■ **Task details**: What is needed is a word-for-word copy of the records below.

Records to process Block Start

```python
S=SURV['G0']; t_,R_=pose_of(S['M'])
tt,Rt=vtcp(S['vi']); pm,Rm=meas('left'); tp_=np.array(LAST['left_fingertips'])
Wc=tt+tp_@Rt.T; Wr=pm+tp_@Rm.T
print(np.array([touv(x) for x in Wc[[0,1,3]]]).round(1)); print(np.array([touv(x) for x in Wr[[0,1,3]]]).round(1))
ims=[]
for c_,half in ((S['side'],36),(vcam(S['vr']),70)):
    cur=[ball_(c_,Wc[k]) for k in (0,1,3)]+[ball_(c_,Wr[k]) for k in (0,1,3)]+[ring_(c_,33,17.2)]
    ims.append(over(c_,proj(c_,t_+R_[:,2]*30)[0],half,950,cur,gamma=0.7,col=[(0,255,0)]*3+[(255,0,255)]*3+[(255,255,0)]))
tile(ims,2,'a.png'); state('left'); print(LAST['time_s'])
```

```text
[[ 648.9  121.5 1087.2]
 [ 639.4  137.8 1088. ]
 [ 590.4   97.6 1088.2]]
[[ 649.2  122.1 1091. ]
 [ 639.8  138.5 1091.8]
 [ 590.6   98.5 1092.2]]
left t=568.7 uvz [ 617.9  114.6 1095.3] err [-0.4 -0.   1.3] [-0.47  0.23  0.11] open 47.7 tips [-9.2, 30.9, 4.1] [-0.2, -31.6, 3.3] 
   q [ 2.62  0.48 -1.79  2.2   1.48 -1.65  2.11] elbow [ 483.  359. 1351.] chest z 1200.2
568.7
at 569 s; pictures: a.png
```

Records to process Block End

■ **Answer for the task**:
```python
S=SURV['G0']; t_,R_=pose_of(S['M'])
tt,Rt=vtcp(S['vi']); pm,Rm=meas('left'); tp_=np.array(LAST['left_fingertips'])
Wc=tt+tp_@Rt.T; Wr=pm+tp_@Rm.T
print(np.array([touv(x) for x in Wc[[0,1,3]]]).round(1)); print(np.array([touv(x) for x in Wr[[0,1,3]]]).round(1))
ims=[]
for c_,half in ((S['side'],36),(vcam(S['vr']),70)):
    cur=[ball_(c_,Wc[k]) for k in (0,1,3)]+[ball_(c_,Wr[k]) for k in (0,1,3)]+[ring_(c_,33,17.2)]
    ims.append(over(c_,proj(c_,t_+R_[:,2]*30)[0],half,950,cur,gamma=0.7,col=[(0,255,0)]*3+[(255,0,255)]*3+[(255,255,0)]))
tile(ims,2,'a.png'); state('left'); print(LAST['time_s'])
```

```text
[[ 648.9  121.5 1087.2]
 [ 639.4  137.8 1088. ]
 [ 590.4   97.6 1088.2]]
[[ 649.2  122.1 1091. ]
 [ 639.8  138.5 1091.8]
 [ 590.6   98.5 1092.2]]
left t=568.7 uvz [ 617.9  114.6 1095.3] err [-0.4 -0.   1.3] [-0.47  0.23  0.11] open 47.7 tips [-9.2, 30.9, 4.1] [-0.2, -31.6, 3.3] 
   q [ 2.62  0.48 -1.79  2.2   1.48 -1.65  2.11] elbow [ 483.  359. 1351.] chest z 1200.2
568.7
at 569 s; pictures: a.png
```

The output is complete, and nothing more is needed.